Ci si chiede perché a Biancavilla, nell’attesa della “rivoluzione” App, il servizio di trasporto non sia iniziato come sempre, comunicando a codifica conclusa le nuove modalità d’acquisto degli abbonamenti, evitando alle famiglie un vero e proprio salasso, che si aggiunge alla crisi economica post-covid e intacca il sacrosanto “diritto allo studio”.

«L’abbonamento in compartecipazione per gli studenti di Biancavilla – dichiara a Yvii24 l’assessore alla Pubblica Istruzione Francesco Privitera – partirà il 15 del mese di ottobre. Quest’anno il ritardo è da attribuire alla codifica degli studenti pendolari che, a Biancavilla, sono mille. Per la parte già sborsata dalle famiglie in questi primi quindici giorni, troveremo un metodo di rimborso anche parziale».

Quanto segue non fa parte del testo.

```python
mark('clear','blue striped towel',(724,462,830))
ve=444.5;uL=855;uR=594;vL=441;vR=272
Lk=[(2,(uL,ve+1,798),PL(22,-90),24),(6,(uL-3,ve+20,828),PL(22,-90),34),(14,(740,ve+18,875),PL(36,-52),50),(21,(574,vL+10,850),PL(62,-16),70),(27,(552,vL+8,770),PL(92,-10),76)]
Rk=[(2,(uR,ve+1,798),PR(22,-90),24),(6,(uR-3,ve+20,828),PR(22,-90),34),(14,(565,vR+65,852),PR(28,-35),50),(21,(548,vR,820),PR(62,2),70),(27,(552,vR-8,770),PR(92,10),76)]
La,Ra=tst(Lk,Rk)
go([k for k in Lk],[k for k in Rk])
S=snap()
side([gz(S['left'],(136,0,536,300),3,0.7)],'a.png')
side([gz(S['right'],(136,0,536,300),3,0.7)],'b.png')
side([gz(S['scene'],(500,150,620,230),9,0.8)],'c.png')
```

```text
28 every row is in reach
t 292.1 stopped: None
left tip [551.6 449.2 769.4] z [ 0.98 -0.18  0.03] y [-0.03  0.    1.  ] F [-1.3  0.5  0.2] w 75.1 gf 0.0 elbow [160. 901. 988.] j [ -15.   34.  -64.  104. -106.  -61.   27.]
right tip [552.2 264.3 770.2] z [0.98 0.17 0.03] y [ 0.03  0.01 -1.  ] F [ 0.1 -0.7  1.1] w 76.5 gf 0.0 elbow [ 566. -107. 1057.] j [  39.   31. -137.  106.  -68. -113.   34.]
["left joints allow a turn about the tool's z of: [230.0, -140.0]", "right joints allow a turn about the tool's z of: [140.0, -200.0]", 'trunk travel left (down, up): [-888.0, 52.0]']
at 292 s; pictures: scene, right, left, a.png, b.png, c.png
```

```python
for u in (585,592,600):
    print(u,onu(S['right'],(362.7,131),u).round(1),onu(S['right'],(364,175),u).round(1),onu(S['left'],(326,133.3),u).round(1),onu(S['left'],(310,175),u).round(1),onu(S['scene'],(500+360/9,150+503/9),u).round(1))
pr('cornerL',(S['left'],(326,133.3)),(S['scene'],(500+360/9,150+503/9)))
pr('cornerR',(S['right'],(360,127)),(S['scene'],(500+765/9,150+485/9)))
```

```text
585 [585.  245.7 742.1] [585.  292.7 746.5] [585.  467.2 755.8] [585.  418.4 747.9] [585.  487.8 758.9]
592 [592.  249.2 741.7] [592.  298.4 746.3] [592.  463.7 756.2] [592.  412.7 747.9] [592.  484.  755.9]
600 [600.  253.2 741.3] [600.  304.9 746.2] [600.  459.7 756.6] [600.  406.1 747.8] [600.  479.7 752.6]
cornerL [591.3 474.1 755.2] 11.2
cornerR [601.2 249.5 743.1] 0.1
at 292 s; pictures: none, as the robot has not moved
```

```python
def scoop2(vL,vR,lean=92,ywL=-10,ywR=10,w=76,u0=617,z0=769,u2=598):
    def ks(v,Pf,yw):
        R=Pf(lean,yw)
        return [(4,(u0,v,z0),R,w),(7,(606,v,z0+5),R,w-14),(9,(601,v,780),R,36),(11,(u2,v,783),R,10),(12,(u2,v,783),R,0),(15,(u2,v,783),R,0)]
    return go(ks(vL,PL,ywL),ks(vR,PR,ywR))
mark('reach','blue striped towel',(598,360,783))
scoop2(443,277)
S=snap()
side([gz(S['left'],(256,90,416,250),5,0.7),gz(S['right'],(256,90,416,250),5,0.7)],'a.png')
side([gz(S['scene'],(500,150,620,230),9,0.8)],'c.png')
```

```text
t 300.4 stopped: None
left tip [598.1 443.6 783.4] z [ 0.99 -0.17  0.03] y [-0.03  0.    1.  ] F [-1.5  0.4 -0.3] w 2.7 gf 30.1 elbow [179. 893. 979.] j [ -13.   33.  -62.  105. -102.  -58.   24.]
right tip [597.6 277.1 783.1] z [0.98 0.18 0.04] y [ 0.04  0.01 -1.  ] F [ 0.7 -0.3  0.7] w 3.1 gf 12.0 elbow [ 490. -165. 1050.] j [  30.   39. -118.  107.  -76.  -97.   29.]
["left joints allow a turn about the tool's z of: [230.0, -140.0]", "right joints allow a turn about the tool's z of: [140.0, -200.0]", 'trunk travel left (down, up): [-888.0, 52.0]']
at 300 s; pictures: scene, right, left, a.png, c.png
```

L’omologo adranita, Anna Rita Marcellino, sottolinea, invece, che ad Adrano tutto è rimasto invariato, senza alcun costo  aggiuntivo per le famiglie: «La procedura non è dissimile agli altri anni. Dal primo ottobre i ragazzi acquistano gli abbonamenti e pagano in base all’ISEE, proprio come avveniva negli anni passati».

Nelle famiglie “miste” Adrano-Biancavilla, la domenica a pranzo le diversità emergono allo scoperto. Piero di Adrano dice a Yvii24: «Per i miei figli che sono pendolari, tutto procede normalmente come gli altri anni. Si recano alla Stazione e acquistano regolarmente l’abbonamento, in pratica non è cambiato nulla». I malumori, invece, serpeggiano fra chi ha la residenza sotto San Placido e così Pippo, cognato di Piero, dichiara tutt’altro: «Abitiamo a pochi chilometri di distanza e sembriamo in due repubbliche diverse. I nostri nipoti ad Adrano comprano l’abbonamento e pagano solo la quota a carico delle famiglie, mentre noi ci stiamo dissanguando: per mia figlia che va a scuola a Catania paghiamo quasi 7 euro al giorno e non sappiamo quanto e in che tempi il costo ci verrà rimborsato. E poi, per il nostro reddito, ad Adrano non avremmo pagato, ma a Biancavilla sì». Insomma, per il trasporto studenti, la repubblica di Adrano vince sulla repubblica di Biancavilla.